Despite the daunting obstacles, South Korean-born Yun has told colleagues and others he hopes his diplomatic efforts can lower the temperature in a dangerous nuclear stand-off, according to Reuters interviews with more than a dozen current and former US officials and South Korean diplomats.
Most were deeply skeptical about his chances.
“He’s such a dreamer,” a White House official said, with a note of sarcasm.
“We don’t think this is going anywhere,” another US official said, although he added it was still worthwhile to keep engaging at some level with the North Koreans as long as Yun does not appear to be undermining US President Donald Trump’s public rejection of direct negotiations.
Trump has told aides that his military threats will drive North Korea to capitulate and rein in its nuclear and missile programs, four White House officials said, a view not shared among most US intelligence agencies.
However, Yun is quietly pursuing direct diplomacy with North Korean officials at the UN and has a mandate to discuss issues beyond the release of US citizens, a senior State Department official said last week.
In June, he secured the release of US student Otto Warmbier, who returned to the US in a coma and died days later.
Trump on Friday headed to Asia as a senior aide said the world is “running out of time” on the North Korea crisis. Behind the scenes, Yun is trying to keep open a fragile line of communication that could be used to prevent any miscalculation by one side or the other from spiraling into military conflict.
Further aggravating tensions, two US strategic bombers on Thursday conducted drills over South Korea.

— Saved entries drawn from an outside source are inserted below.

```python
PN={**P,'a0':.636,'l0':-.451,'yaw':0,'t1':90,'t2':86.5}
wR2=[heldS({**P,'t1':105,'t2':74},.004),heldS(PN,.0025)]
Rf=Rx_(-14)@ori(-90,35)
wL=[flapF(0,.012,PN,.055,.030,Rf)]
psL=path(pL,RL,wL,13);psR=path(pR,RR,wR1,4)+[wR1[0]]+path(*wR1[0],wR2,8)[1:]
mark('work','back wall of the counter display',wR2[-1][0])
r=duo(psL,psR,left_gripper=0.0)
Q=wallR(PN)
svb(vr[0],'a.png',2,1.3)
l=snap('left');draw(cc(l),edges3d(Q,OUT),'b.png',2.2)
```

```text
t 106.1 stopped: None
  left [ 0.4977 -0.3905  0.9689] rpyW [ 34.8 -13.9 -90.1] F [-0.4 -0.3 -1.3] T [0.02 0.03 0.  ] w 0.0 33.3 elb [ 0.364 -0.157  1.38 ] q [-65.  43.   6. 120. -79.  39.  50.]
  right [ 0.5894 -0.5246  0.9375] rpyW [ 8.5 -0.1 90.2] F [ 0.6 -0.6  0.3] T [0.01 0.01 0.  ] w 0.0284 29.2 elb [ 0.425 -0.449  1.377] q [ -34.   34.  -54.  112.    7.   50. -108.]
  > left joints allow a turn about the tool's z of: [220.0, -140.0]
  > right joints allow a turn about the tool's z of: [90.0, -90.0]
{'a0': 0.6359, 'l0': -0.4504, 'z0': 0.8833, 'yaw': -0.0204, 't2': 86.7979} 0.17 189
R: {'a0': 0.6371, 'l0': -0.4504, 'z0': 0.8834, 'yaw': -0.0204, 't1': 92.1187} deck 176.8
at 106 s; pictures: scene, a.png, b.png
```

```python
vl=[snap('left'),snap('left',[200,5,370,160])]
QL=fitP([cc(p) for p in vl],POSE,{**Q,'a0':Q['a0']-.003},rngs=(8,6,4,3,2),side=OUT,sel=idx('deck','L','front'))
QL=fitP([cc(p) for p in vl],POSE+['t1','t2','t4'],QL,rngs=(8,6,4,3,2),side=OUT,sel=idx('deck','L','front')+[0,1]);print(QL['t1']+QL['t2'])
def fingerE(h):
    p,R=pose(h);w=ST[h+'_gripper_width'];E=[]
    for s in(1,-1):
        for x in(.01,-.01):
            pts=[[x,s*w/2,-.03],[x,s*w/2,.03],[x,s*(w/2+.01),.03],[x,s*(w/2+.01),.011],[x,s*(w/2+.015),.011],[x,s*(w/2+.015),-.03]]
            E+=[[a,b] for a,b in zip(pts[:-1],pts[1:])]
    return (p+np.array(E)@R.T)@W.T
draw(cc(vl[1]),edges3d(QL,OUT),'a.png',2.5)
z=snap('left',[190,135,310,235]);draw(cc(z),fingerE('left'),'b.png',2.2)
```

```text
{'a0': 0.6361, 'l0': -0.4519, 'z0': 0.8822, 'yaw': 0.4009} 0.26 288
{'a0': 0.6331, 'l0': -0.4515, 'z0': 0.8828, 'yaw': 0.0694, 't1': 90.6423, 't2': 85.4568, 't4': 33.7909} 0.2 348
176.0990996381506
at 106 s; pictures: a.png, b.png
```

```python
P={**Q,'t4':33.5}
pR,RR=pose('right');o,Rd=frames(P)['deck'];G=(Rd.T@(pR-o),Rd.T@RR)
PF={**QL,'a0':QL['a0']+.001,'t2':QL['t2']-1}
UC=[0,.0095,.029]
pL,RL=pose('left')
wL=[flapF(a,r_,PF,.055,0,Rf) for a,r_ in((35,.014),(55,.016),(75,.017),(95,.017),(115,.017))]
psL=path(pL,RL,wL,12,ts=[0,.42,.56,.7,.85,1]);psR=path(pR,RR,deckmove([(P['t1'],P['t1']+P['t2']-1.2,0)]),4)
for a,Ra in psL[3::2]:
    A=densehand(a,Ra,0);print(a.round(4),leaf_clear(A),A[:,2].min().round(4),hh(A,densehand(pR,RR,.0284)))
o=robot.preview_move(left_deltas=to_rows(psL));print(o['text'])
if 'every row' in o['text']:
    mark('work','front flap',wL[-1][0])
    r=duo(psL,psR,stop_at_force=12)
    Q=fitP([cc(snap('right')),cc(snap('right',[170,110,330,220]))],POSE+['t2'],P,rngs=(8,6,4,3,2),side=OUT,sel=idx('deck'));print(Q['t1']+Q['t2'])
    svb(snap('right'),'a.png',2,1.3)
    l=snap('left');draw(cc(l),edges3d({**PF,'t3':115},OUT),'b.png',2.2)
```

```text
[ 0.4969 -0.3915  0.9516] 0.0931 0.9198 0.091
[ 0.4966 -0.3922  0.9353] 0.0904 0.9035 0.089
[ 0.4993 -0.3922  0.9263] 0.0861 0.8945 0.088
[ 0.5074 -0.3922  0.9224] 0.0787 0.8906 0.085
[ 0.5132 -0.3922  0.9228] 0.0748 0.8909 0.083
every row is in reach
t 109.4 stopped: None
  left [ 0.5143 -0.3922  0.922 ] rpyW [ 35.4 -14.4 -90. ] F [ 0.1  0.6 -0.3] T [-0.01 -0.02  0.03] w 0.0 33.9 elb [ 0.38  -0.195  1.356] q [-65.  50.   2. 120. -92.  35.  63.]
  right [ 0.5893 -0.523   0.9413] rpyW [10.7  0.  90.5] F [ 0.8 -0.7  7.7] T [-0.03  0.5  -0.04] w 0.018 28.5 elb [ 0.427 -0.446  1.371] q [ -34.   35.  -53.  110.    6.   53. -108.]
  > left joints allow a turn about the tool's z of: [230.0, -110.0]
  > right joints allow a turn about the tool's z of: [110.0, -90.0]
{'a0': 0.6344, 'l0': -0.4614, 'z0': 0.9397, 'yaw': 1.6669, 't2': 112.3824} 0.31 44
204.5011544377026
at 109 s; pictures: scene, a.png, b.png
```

That followed word from South Korea’s spy agency that North Korea might be preparing another missile launch.
US officials have said privately that intercepting a test missile is among options under consideration, although there is disagreement within the administration about the risks.
In the midst of this is Yun, a soft-spoken, 32-year foreign service veteran who took on the job a year ago, near the end of the administration of former US president Barack Obama.
He is grappling with Trump’s strident rhetoric as well as disagreement among the president’s top aides over whether saber-rattling would force Kim to capitulate and what the threshold for any military actions should be, said several US officials who spoke on condition of anonymity.
Concern about Yun’s difficulties has surfaced in Seoul, where he visits regularly and where Trump is to arrive today on the second stop of his Asian tour.
Several South Korean officials expressed worry that Yun’s diplomatic efforts with North Korea lack any real underpinning of support from the White House.
“Things are clearly not easy for him,” one South Korean diplomat said. “Yun is precisely that person [to talk to North Korea], but Trump is killing the whole process.”
US Secretary of State Rex Tillerson told reporters on Sept. 30 that the US was probing for a diplomatic opening, only to be slapped down by Trump, who told him via Twitter this was a waste of time.
At the same time, CIA Director Mike Pompeo, who regularly briefs Trump on intelligence matters and is considered one of the most hawkish voices on North Korea in the president’s inner circle, has apparently gained stature.
Several officials familiar with those discussions say Pompeo is feeding Trump assessments that US military threats will force Kim to bow to US demands for nuclear disarmament, a position that some US intelligence officers privately contest.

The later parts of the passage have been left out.